David Brooks on William Deresiewicz’s “Excellent Sheep…”!

Dear Commons Community,

David Brooks comments today on an essay by William Deresiewicz, published in The New Republic and based on his book, “Excellent Sheep: The Miseducation of the American Elite and the Way to a Meaningful Life.” The main focus of the essay is that American higher education especially elite institutions have given up trying to provide meaningful life experiences and discoveries in favor of career preparation. Here is an excerpt from Brooks’ column:

“Deresiewicz offers a vision of what it takes to move from adolescence to adulthood. Everyone is born with a mind, he writes, but it is only through introspection, observation, connecting the head and the heart, making meaning of experience and finding an organizing purpose that you build a unique individual self.

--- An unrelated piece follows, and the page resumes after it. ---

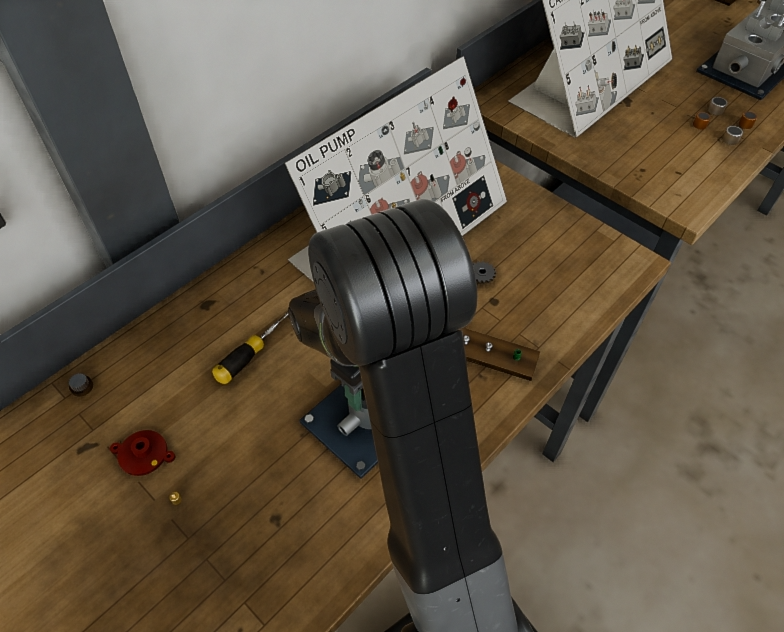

This process, he argues, often begins in college, the interval of freedom when a person is away from both family and career. During that interval, the young person can throw himself with reckless abandon at other people and learn from them.

Some of these people are authors who have written great books. Some are professors who can teach intellectual rigor. Some are students who can share work that is intrinsically rewarding.

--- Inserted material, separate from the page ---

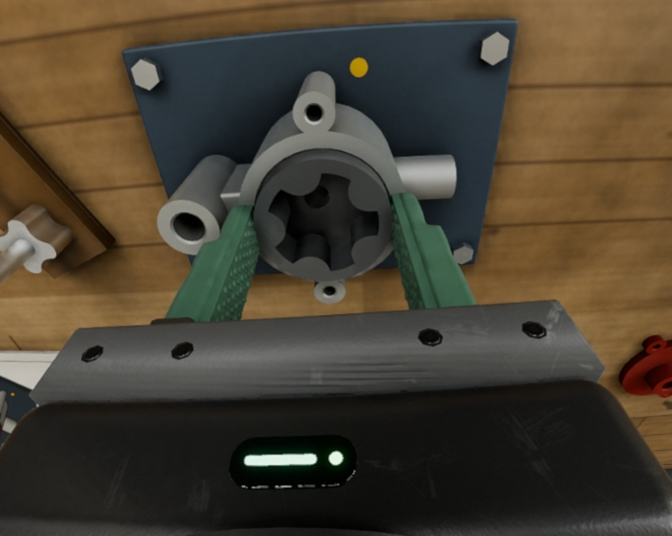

Through this process, a student is able, in the words of Mark Lilla, a professor at Columbia, to discover “just what it is that’s worth wanting.”

Deresiewicz argues that most students do not get to experience this in elite colleges today. Universities, he says, have been absorbed into the commercial ethos. Instead of being intervals of freedom, they are breeding grounds for advancement. Students are too busy jumping through the next hurdle in the résumé race to figure out what they really want. They are too frantic tasting everything on the smorgasbord to have life-altering encounters. They have a terror of closing off options. They have been inculcated with a lust for prestige and a fear of doing things that may put their status at risk.

The system pressures them to be excellent, but excellent sheep.”

Derieszwicz’s article and book provide important insights into how elite American colleges and universities have given into the commodification of higher education. Competition, education policy makers, and society in general have pushed them in this direction. And like sheep, higher education has given in.